Off topic, but I was excited to find out Another World is on Steam... but isn't available to play on macOS 10.15 Catalina or above.
The incompatibility with 32-bit makes me extremely frustrated; it seems as if in 2023, with quantum computing, DL models, and people porting games like this to FPGA, there should be a way to get 32-bit software to run on modern hardware. It's bizarre to me.
Steam specifically recommends not upgrading your mac OS to play these older games.
Is all this software going to become unusable because of this sort of thing?
Yes, yes it will. How many other Amiga games can you run on anything besides an Amiga, real or emulated? What happens when you try to run the 2013 version of anything you still depend on?

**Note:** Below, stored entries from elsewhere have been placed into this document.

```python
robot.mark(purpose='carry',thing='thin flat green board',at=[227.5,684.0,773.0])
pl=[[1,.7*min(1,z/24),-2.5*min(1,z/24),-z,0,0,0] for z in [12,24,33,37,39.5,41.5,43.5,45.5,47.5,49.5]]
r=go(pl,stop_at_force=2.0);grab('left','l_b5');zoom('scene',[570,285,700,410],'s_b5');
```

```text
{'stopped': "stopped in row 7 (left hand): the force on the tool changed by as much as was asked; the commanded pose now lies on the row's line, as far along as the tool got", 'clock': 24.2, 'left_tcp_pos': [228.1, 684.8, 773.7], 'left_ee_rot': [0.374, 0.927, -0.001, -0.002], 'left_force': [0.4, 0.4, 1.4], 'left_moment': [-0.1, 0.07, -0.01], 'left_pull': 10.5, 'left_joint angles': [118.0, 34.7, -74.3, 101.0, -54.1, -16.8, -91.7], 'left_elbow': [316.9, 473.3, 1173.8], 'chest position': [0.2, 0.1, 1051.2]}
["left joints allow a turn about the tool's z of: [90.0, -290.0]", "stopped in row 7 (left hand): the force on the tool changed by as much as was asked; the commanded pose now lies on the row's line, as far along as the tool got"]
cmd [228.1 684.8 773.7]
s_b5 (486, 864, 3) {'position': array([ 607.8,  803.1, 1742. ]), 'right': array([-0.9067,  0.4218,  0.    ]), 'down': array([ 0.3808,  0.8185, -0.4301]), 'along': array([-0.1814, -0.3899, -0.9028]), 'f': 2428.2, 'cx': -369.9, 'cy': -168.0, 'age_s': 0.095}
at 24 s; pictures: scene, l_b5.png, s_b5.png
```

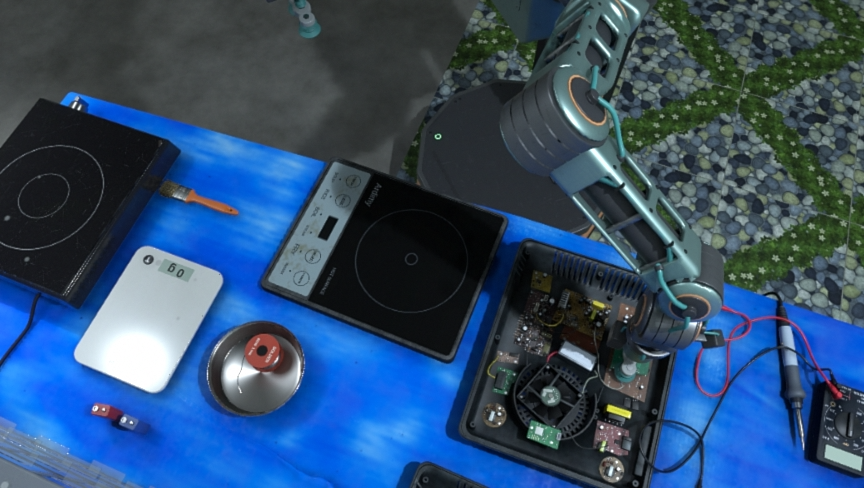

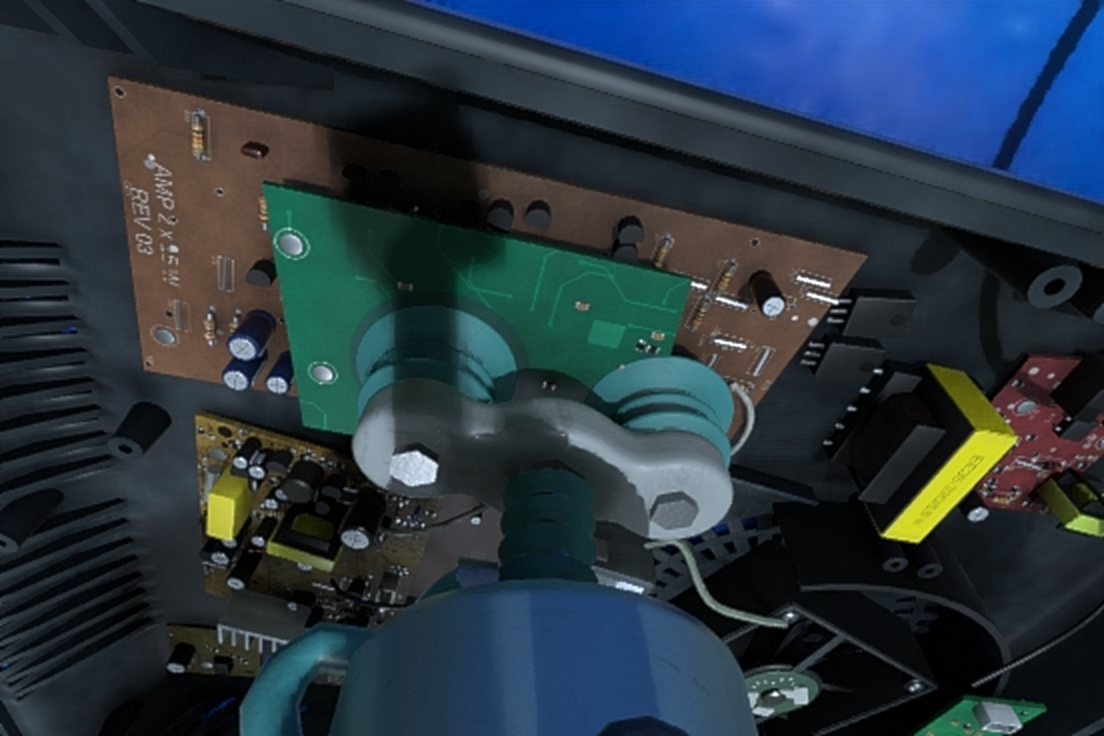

There is a ton of stuff that broke when Apple moved to 32-bit and didn't bother making any kind of compatibility layer. Games are probably hit the worst because (a) almost nobody gives a shit about updating a game they finished working on a decade ago, and (b) almost nobody gives a shit about making a game work on the Mac anyway. I've been a Mac user since 2000 and I've been doing the vast majority of my gaming on consoles for all that time. The 2013 remake of Another World's available on my PS4, as well as the PS3, Vita, Wii U, Switch, Xbone, Android, iOS (well, assuming Apple didn't break that too), and more.
Steam says the remake works fine on the Steam Deck I just got, too, thanks to the work they put into their fork of WINE. Old software ends up in virtual machines, one way or another.
There's no business case in making sure those old titles persist and publishers mostly forget about them after initial sales are made.
You can play the MS-DOS port in QEMU, so I presume there will eventually be some emulation layer capable of running the HD release.
True, I run a vanilla fedora, never touched the driver and buy most games on steam without thinking about compatibility. ( I play low demanding games, but still )
You can run Steam in Crossover Games to get some Windows games on your Mac. And Apple has a new compatibility layer themselves, though it takes finagling for the end user to use.
Obviously graphics did get better, but I feel like Another World still holds its own artistically. The graphics are still very stylish and distinct, and upon replaying the game again about a year ago, I am still really impressed by it.
The game isn’t perfect; a lot of the puzzles and stuff sort of just come down to trial and error and it’s extremely short, but I also don’t think I would change a thing about it.
It’s sort of in a different category, but for fans of Another World, I recommend also checking out Flashback: The Quest for Identity. It’s got a similar cinematic vibe, and while I didn’t like it at first it’s really grown on me in the last decade or so.